In Washington County and throughout Maine, we are faced with notable challenges and great potential. The beauty of our state — from its rocky shoreline to its woods, lakes and streams — places us in a unique position to retain generations of Maine families looking to call our state home. Our shores and hilltops — our special corner of the country — are also welcoming and yearning for newcomers who want to raise families and further strengthen our vibrant communities.

But the lack of high-speed internet access is a barrier to folks looking to start a business in rural Maine or work from home for larger companies in other parts of the country. And in a 21st-century economy, it’s not just startups and remote workers who need comprehensive broadband infrastructure. It also allows Maine farmers to practice precision agriculture and Maine’s traditional fishing and timber industries access new markets.

In short, we need broadband for a strong economy.

[Opinion: Maine communities are closing the digital divide to join the global economy]

That’s why we Mainers are fortunate to have a thoughtful, dedicated leader in U.S. Sen. Angus King, who has devoted much of his first term in the U.S. Senate working to strengthen connectivity and expand broadband in our state. He has not only championed this critical issue in our nation’s capital, but he has worked closely with rural communities throughout Maine — from Sanford to Cherryfield — to help close the digital learning gap for students without home internet access and encourage investment and entrepreneurialism in rural Maine.

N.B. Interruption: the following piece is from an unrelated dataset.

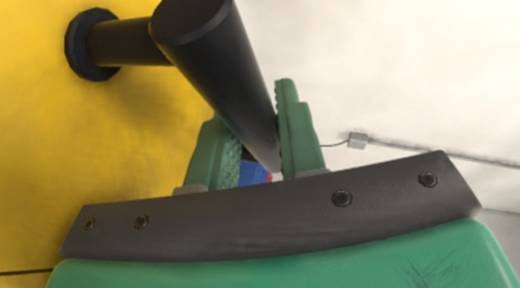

King has always had a knack for technology and has worked continuously to support science, technology, engineering and math (STEM) learning and the innovation economy. Who could forget his time as governor, when he launched the Maine Learning Technology Initiative to provide all seventh- and eighth-grade students in Maine with laptops and improve digital literacy for Maine children?

And while Washington seems more divided than ever, King has pressed on with his vision for Maine’s technological future — finding bipartisan support for ideas like a Senate Broadband Caucus he co-chairs with Shelley Moore Capito, a Republican from West Virginia. He is a strong advocate for investing in broadband for education, for health care service and to grow the workforce.

I encourage Mainers to research his accomplishments, for example, on securing funding for telehealth initiatives and championing amendments in a 2015 education reform bill to expand internet access for rural students. King has been there for Maine time and again.

[Opinion: Our growing economy should not leave rural America behind]

As the founder of a Machias-based telecommunications company, I am acutely aware of the need for rural broadband deployment. It helps connect people in Maine to their friends, families and neighbors, as well as to information and the world. Having a partner like King in the Senate helps those of us in the Sunrise County — and throughout Maine — look toward a bright future for our state.

I’ve known King for many years, and there is no bigger champion for rural broadband. King and I have spoken on many occasions about the need to reach the homes in Maine with no internet connectivity (no home should be left behind). We have talked about the need to increase the capacity of existing broadband networks to meet the increasing demand of evolving technology. And we have discussed the need to bridge the digital divide and the importance of digital inclusion — affordable broadband, affordable equipment, digital literacy training and public computer access.

King believes in Maine, and I believe in him. That’s why I’m supporting him again in November. I hope you’ll join me.

Susan Corbett is CEO of Axiom Technologies, a Machias-based internet service provider.